I'm old enough to remember when "safe" was achieved by telling my mother at whose house I'd be hanging out! Of course, all the moms on the street and the moms of friends around our small town kept an eye on us. We didn't get away with a whole lot! It was all a real, physical world. If there was an unknown (or sometimes known) person hanging around, they were visible. Everyone could see them.
That was a simpler time. With the growth of the Internet that safety and relative security of decades past is gone. The dangers, whether to one personally or to one's business and financial affairs, are alarmingly many. They are invisible and intangible. We hear so often on the news of people, both young and adult, who have been lured to meet strangers they have been communicating with online with horrifying results. Who hasn't personally experienced or had friends or family who have experienced the fraudulent use of credit cards and bank accounts? The incredible and immediate access we now have to so much useful information and entertainment online is wonderful. Unfortunately the same electronic network that makes this possible is also the means to a proliferation of illegal and unethical practices.

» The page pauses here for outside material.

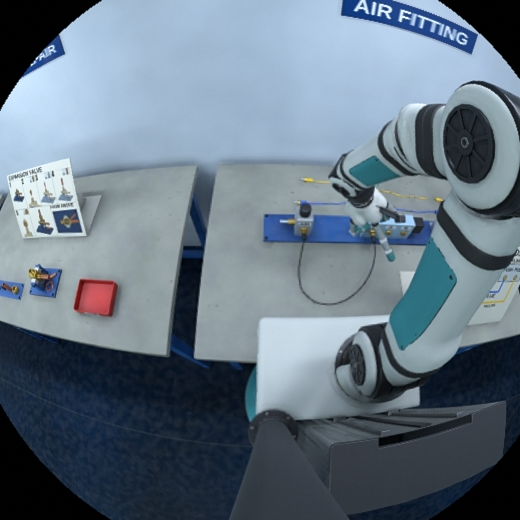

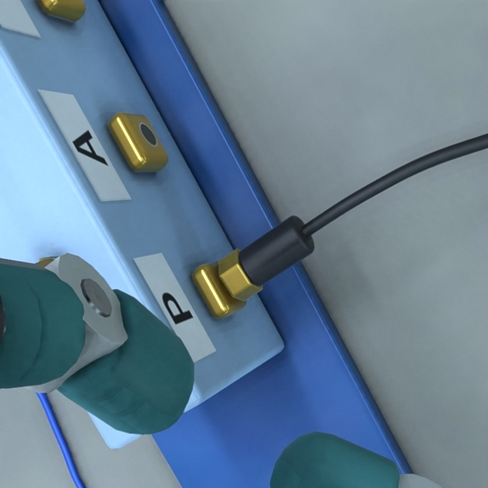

As the father of two now grown children I know that saying it is the responsibility of the parents to teach their children about Internet safety is a lot easier said than done! Although my kids can't conceive of the concept, I was once a young person! I know what my parents told me to do and not to do. I also know what I did. The two were not always in synch! Did it matter that I sometimes took a very long way around to get the friend's house where I said I was going? I guess that depends on whether the long way around meant riding my bike across planks spanning a river while the new bridge was being built was considered dangerous or not. I didn't think it was. My mother would undoubtedly have had a different opinion. It's the same with what we tell our kids about being safe when they are online. Our years of experience as adults affect our perceptions of what is safe when we're online and what isn't. Our kids don't have that same range of experience to use when making their judgments on what is safe online. It's a pretty scary time to be raising kids. It gives me no small amount of apprehension to think what it will be like for my kids when they are raising my grandkids!
As a rule, I am pretty careful about the personal information I give out online. If I'm ordering something and have to put in credit card and personal information, I always check for the 'https' in the address box first. I have different email addresses that I use for different purposes which helps me decide on the legitimacy of the requests that come to me by email. I delete without even opening any emails in any account that don't come from a source I know. There's probably a lot more I could do but I feel I'm making some good decisions about my online activities.
Thursday, September 27, 2007
Life used to be a lot simpler! (Internet Safety...Sort of)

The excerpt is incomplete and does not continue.